NFPA’s Carl Rivkin, senior chemical engineer, says that, although NFPA doesn’t yet have a standard dealing with mobile fuel cells, it does have one for stationary fuel cells, NFPA 853, Installation of Stationary Fuel Cell Power Plants, and several that relate to mobile fuel cells. NFPA 50A, Gaseous Hydrogen Systems at Consumer Sites, and NFPA 50B, Liquefied Hydrogen Systems at Consumer Sites, provide requirements for hydrogen storage.
NFPA 30A, Flammable and Combustible Liquids, gives requirements for service stations and garages. Although this document doesn’t have specific requirements for hydrogen usage, it would apply to facilities where fuel-cell-powered vehicles are repaired.
Besides the complete revision of NFPA 52, NFPA 50A and 50B are being consolidated into a revised edition of NFPA 55, Storage, Use, and Handling of Compressed and Liquefied Gases in Portable Cylinders, which will extend coverage from consumer sites to manufacturer sites. NFPA 853 is also being revised to address small residential fuel cells.
Even without outside safety standards specific to motor vehicle fuel cells, Ford Motor Company has implemented many safety systems in its demonstration fuel-cell-powered vehicles. The hydrogen-detection system consists of four sensors, two in the trunk, one under the hood, and another in the passenger compartment. Eight small fans continuously vent the vehicle during operation and fueling. Although hydrogen is nontoxic, it can cause asphyxiation when it displaces the normal 21 percent of oxygen in the air in a confined area without adequate ventilation.

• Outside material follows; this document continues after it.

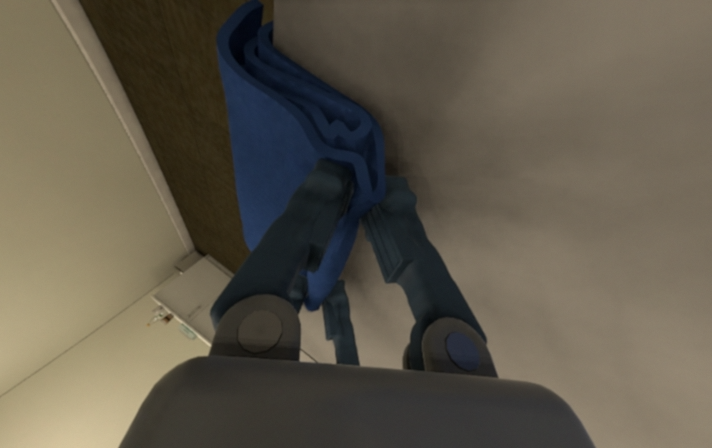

BMW conducted numerous crash tests to see what would happen if the hydrogen tank on its vehicles was punctured or damaged. Its engineers report the liquid hydrogen dissipated harmlessly into the air.
NFPA 50A and 50B provide requirements for fire protection at facilities storing liquid and gaseous forms of hydrogen. Both standards state that “personnel shall be cautioned that hydrogen flames are practically invisible,” and that hydrogen fires aren’t normally extinguished until the hydrogen supply has been shut off because of the danger of reignition or explosion.

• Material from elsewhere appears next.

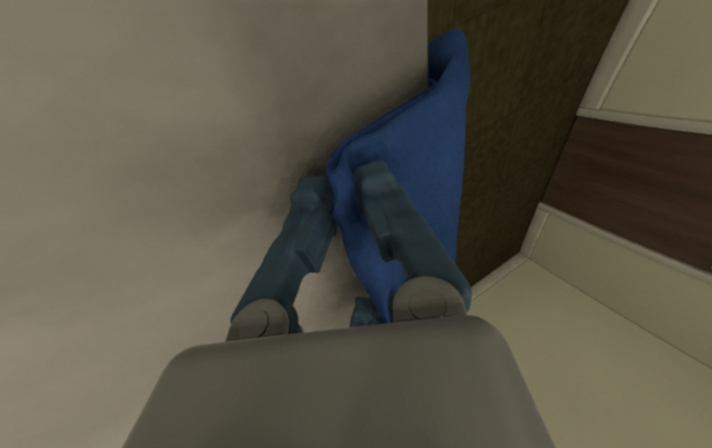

Combination fog and solid stream nozzles are preferred for the widest adaptability in fire control. Small hydrogen fires can be extinguished with portable dry-chemical extinguishers or with carbon dioxide, nitrogen, and steam. Reignition may occur if a metal surface adjacent to the flame isn’t cooled with water or some other means.
The safety-standards effort seems set to keep pace with whatever technological breakthroughs come about. SAE's Androsky stresses that NFPA’s role in developing standards is very important.
“The more we talk, the better we can harmonize, and that's good for the public and the industry,” he says.